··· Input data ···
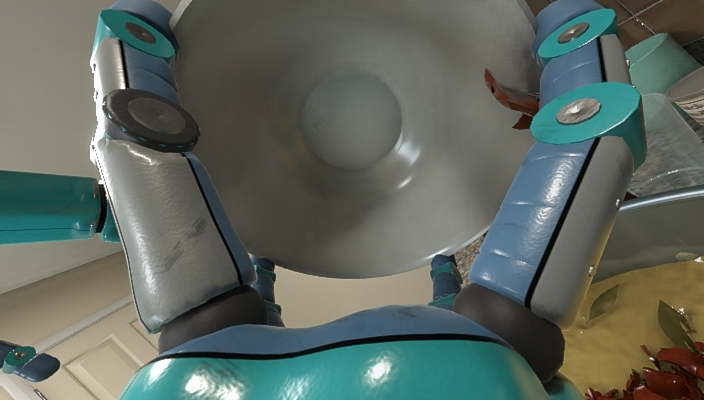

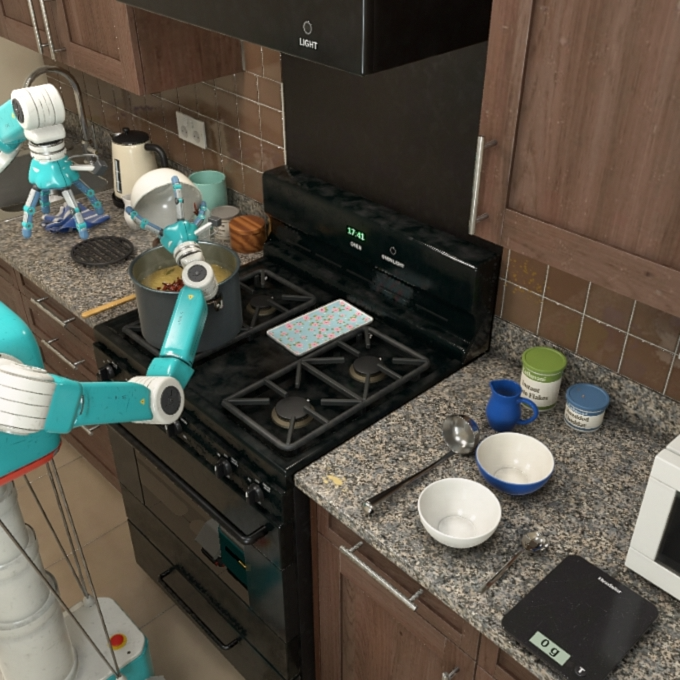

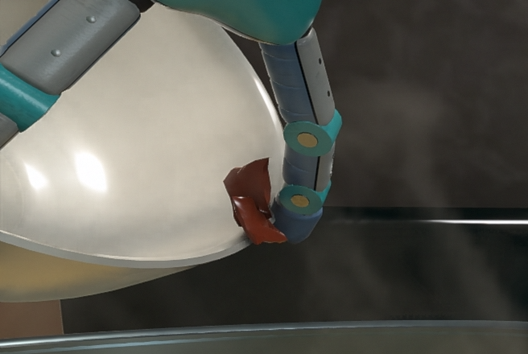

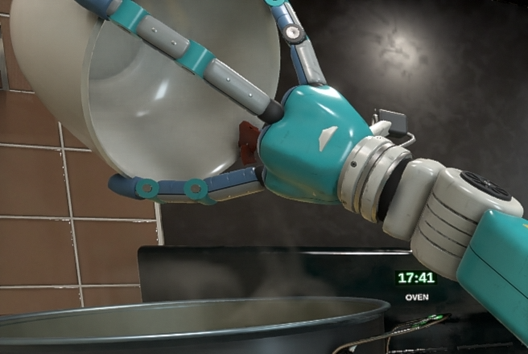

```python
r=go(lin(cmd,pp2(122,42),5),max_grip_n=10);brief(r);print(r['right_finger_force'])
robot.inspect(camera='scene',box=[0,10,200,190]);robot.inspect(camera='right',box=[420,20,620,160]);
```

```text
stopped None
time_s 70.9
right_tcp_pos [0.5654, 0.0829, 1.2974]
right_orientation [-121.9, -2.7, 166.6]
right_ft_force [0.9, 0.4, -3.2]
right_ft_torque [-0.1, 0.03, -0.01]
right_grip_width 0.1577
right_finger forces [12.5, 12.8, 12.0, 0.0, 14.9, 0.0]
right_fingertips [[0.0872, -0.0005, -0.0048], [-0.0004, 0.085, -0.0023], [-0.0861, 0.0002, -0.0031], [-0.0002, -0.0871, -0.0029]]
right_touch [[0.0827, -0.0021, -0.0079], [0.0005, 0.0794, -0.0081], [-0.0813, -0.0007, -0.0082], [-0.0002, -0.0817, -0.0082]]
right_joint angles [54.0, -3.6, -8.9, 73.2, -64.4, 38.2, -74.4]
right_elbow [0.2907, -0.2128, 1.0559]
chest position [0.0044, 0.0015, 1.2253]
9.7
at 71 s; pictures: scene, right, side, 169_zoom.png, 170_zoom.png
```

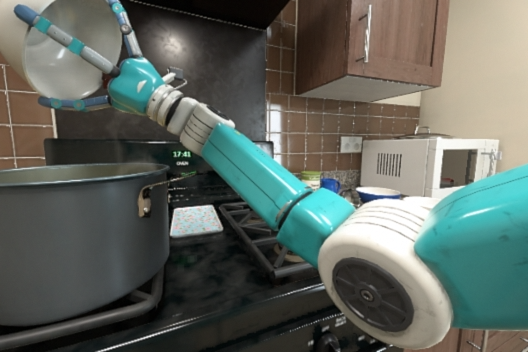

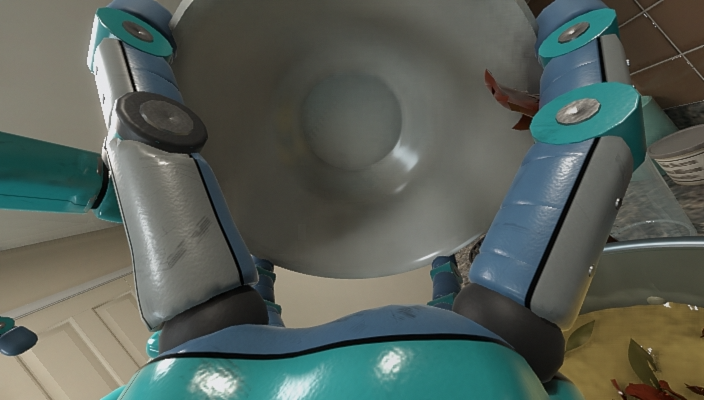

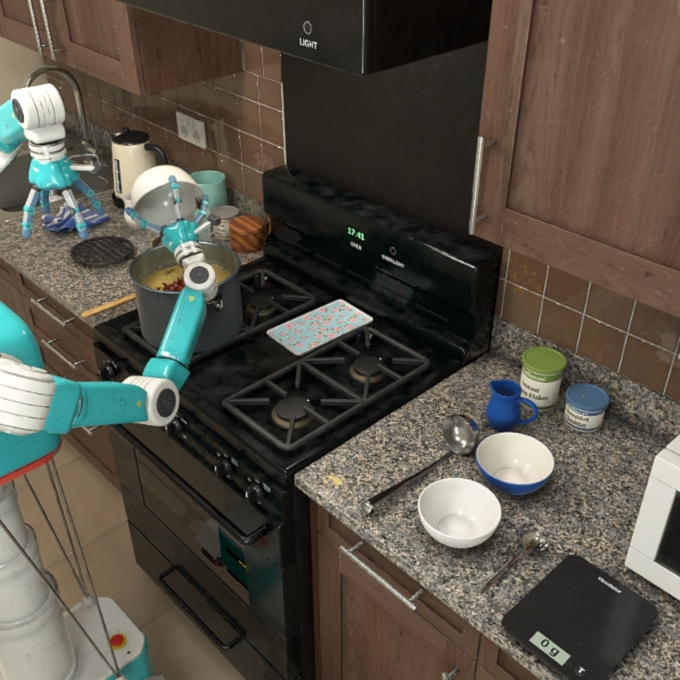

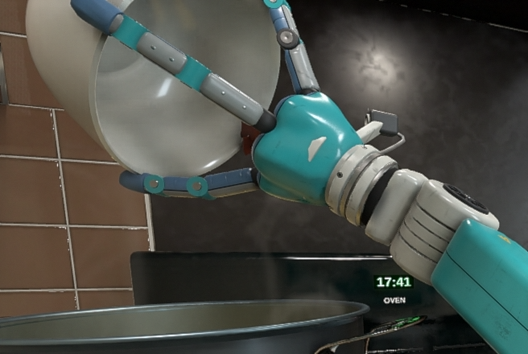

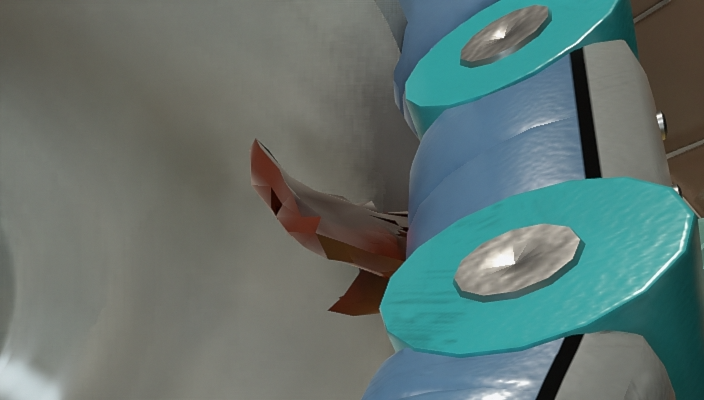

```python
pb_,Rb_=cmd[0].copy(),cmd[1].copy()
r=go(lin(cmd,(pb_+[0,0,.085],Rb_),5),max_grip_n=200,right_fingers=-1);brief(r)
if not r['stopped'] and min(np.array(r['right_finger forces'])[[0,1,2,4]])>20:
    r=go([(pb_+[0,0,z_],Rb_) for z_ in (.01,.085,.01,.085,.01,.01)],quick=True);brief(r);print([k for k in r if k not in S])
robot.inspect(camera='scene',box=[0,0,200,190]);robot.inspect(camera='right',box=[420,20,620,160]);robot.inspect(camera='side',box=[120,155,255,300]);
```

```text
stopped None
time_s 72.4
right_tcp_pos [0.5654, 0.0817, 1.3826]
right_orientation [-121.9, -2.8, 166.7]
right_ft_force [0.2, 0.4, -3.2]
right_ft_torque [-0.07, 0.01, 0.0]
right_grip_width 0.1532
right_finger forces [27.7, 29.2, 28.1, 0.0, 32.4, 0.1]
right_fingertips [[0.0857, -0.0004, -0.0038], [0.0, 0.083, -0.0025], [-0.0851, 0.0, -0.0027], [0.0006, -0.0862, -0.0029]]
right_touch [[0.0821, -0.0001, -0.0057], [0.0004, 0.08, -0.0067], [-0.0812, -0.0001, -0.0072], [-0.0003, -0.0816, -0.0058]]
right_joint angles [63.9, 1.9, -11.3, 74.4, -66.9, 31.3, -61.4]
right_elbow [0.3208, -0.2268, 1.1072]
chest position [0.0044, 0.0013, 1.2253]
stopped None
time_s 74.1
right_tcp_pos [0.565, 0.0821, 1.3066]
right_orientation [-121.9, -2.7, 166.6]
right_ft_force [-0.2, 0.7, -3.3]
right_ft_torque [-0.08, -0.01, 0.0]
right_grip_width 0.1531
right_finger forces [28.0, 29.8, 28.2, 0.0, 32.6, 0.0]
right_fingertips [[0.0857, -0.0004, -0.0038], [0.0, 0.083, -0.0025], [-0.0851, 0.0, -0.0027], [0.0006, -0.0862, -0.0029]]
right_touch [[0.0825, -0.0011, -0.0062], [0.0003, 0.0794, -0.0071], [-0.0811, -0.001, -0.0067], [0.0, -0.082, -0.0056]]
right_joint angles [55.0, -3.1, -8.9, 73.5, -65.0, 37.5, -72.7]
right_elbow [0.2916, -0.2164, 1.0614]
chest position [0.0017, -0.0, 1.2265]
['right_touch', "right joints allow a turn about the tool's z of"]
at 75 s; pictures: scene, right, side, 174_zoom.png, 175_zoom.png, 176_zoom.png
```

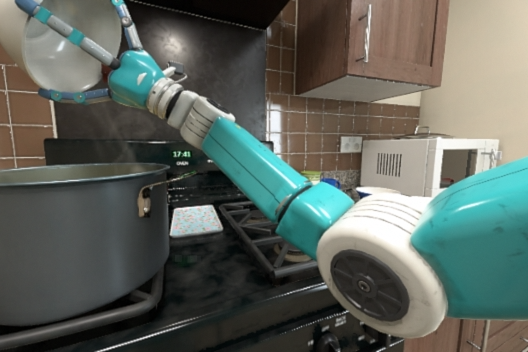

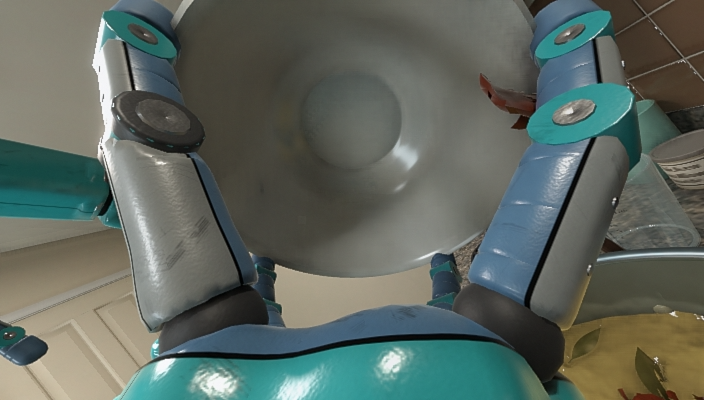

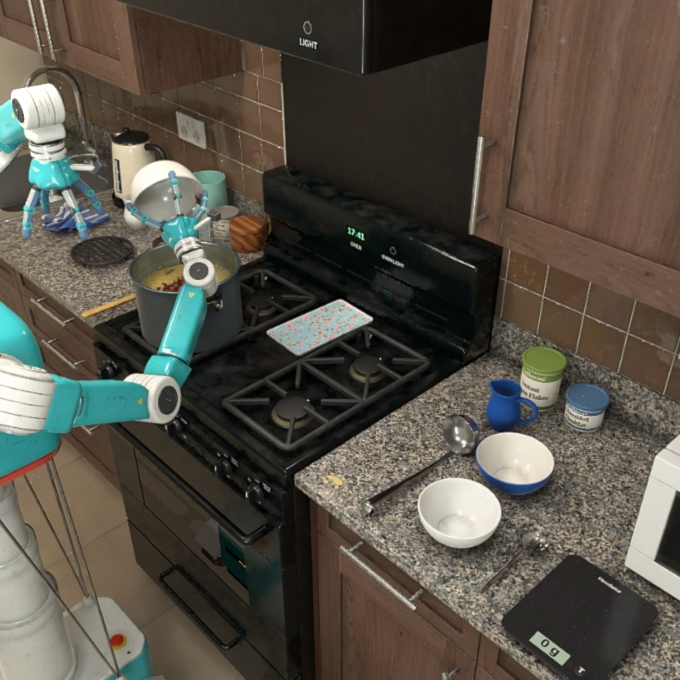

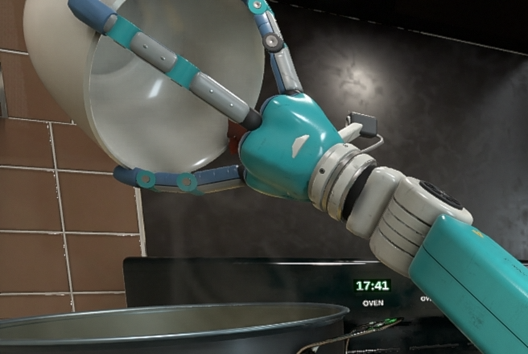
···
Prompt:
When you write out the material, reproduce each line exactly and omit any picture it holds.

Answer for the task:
```python
r=go(lin(cmd,pp2(122,42),5),max_grip_n=10);brief(r);print(r['right_finger_force'])
robot.inspect(camera='scene',box=[0,10,200,190]);robot.inspect(camera='right',box=[420,20,620,160]);
```

```text
stopped None
time_s 70.9
right_tcp_pos [0.5654, 0.0829, 1.2974]
right_orientation [-121.9, -2.7, 166.6]
right_ft_force [0.9, 0.4, -3.2]
right_ft_torque [-0.1, 0.03, -0.01]
right_grip_width 0.1577
right_finger forces [12.5, 12.8, 12.0, 0.0, 14.9, 0.0]
right_fingertips [[0.0872, -0.0005, -0.0048], [-0.0004, 0.085, -0.0023], [-0.0861, 0.0002, -0.0031], [-0.0002, -0.0871, -0.0029]]
right_touch [[0.0827, -0.0021, -0.0079], [0.0005, 0.0794, -0.0081], [-0.0813, -0.0007, -0.0082], [-0.0002, -0.0817, -0.0082]]
right_joint angles [54.0, -3.6, -8.9, 73.2, -64.4, 38.2, -74.4]
right_elbow [0.2907, -0.2128, 1.0559]
chest position [0.0044, 0.0015, 1.2253]
9.7
at 71 s; pictures: scene, right, side, 169_zoom.png, 170_zoom.png
```






```python
pb_,Rb_=cmd[0].copy(),cmd[1].copy()
r=go(lin(cmd,(pb_+[0,0,.085],Rb_),5),max_grip_n=200,right_fingers=-1);brief(r)
if not r['stopped'] and min(np.array(r['right_finger forces'])[[0,1,2,4]])>20:
    r=go([(pb_+[0,0,z_],Rb_) for z_ in (.01,.085,.01,.085,.01,.01)],quick=True);brief(r);print([k for k in r if k not in S])
robot.inspect(camera='scene',box=[0,0,200,190]);robot.inspect(camera='right',box=[420,20,620,160]);robot.inspect(camera='side',box=[120,155,255,300]);
```

```text
stopped None
time_s 72.4
right_tcp_pos [0.5654, 0.0817, 1.3826]
right_orientation [-121.9, -2.8, 166.7]
right_ft_force [0.2, 0.4, -3.2]
right_ft_torque [-0.07, 0.01, 0.0]
right_grip_width 0.1532
right_finger forces [27.7, 29.2, 28.1, 0.0, 32.4, 0.1]
right_fingertips [[0.0857, -0.0004, -0.0038], [0.0, 0.083, -0.0025], [-0.0851, 0.0, -0.0027], [0.0006, -0.0862, -0.0029]]
right_touch [[0.0821, -0.0001, -0.0057], [0.0004, 0.08, -0.0067], [-0.0812, -0.0001, -0.0072], [-0.0003, -0.0816, -0.0058]]
right_joint angles [63.9, 1.9, -11.3, 74.4, -66.9, 31.3, -61.4]
right_elbow [0.3208, -0.2268, 1.1072]
chest position [0.0044, 0.0013, 1.2253]
stopped None
time_s 74.1
right_tcp_pos [0.565, 0.0821, 1.3066]
right_orientation [-121.9, -2.7, 166.6]
right_ft_force [-0.2, 0.7, -3.3]
right_ft_torque [-0.08, -0.01, 0.0]
right_grip_width 0.1531
right_finger forces [28.0, 29.8, 28.2, 0.0, 32.6, 0.0]
right_fingertips [[0.0857, -0.0004, -0.0038], [0.0, 0.083, -0.0025], [-0.0851, 0.0, -0.0027], [0.0006, -0.0862, -0.0029]]
right_touch [[0.0825, -0.0011, -0.0062], [0.0003, 0.0794, -0.0071], [-0.0811, -0.001, -0.0067], [0.0, -0.082, -0.0056]]
right_joint angles [55.0, -3.1, -8.9, 73.5, -65.0, 37.5, -72.7]
right_elbow [0.2916, -0.2164, 1.0614]
chest position [0.0017, -0.0, 1.2265]
['right_touch', "right joints allow a turn about the tool's z of"]
at 75 s; pictures: scene, right, side, 174_zoom.png, 175_zoom.png, 176_zoom.png
```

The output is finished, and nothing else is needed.